2. April 2024 / Einsätze

Kleinkind stürzt ins Gleisbett: Bundespolizei greift ein

Ein 2-jähriges Mädchen stürzte aufgrund des hohen Reisendenaufkommens ins Gleisbett und landete mit dem Gesicht auf dem Schienenkopf

Schutzengel war zu Ostern unterwegs

Bundespolizisten vom Revier in Uelzen überwachten am Sonntagabend den Oster-Rückreiseverkehr. Gegen 19:45 Uhr am 31.03.24 stürzte ein 2-jähriges Mädchen aufgrund des hohen Reisendenaufkommens ins Gleisbett des Gleises 102 und landete mit dem Gesicht auf dem Schienenkopf.

Der Vater des Kindes sprang sofort hinterher, hob seine Tochter heraus und übergab sie an die Mutter. Dabei verletzte sich der Vater jedoch am Fuß und konnte das Gleisbett nicht mehr eigenständig verlassen.
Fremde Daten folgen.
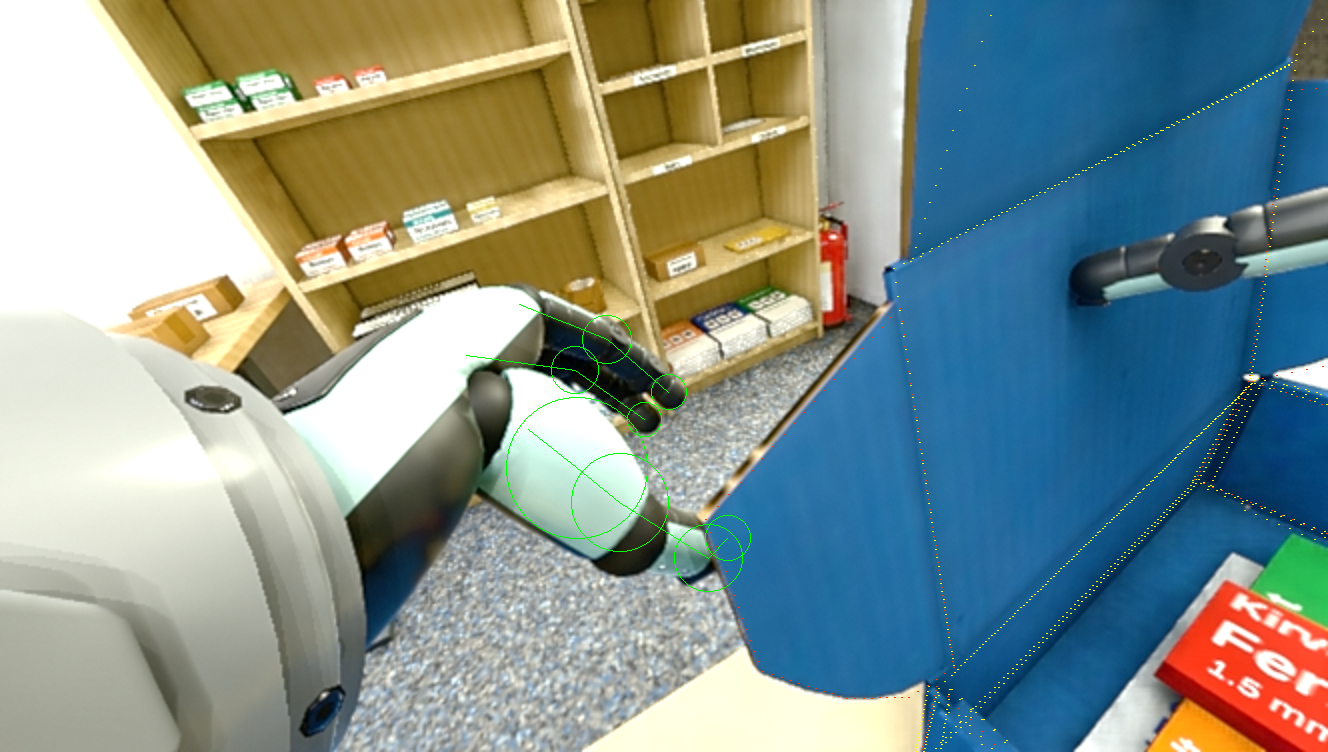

Inzwischen waren die Bundespolizisten bei der Familie und halfen den Vater aus dem Gleisbereich heraus. Da der Gesundheitszustand von Vater und Tochter unklar war, wurden zwei Rettungswagen und ein Notarzt alarmiert. Sie wurden vom eingetroffenen Notarzt untersucht und zur weiteren Untersuchung ins Klinikum Uelzen verbracht. Nach einer ambulanten Behandlung konnten beide noch am selben Abend wieder entlassen werden.

Wie knapp die ganze Situation war, wurde allen Beteiligten erst klar, als kurz nach dem Verlassen des Gleisbereiches bereits eine Zugdurchfahrt auf diesem Gleis erfolgte.

Lebensgefährlicher Leichtsinn - 19-Jähriger will auf Zugkupplung mitfahren

Ein junger Mann hat sich am Dienstagmorgen gegen 05:00 Uhr am Bahnhof Uelzen leichtsinnig in Lebensgefahr gebracht. Der 19-Jährige wollte auf der Zugkupplung eines Metronoms mitfahren.

Nach ersten Erkenntnissen wurde dem somalischen Staatsangehörigen zuvor die Mitfahrt im ME 82106 aufgrund seines Verhaltens vom Zugpersonal untersagt. Dies wollte er jedoch nicht akzeptieren und kletterte kurz vor Abfahrt des Zuges auf die Kupplung zwischen Steuerwagen und erstem Reisezugwagen. Der Triebfahrzeugführer bemerkte die lebensgefährliche Aktion und leitete sofort eine Schnellbremsung ein. Die Bundespolizei in Uelzen stellte den jungen Mann vor Ort fest und leitet ein Strafverfahren wegen gefährlichen Eingriffs in den Bahnverkehr ein.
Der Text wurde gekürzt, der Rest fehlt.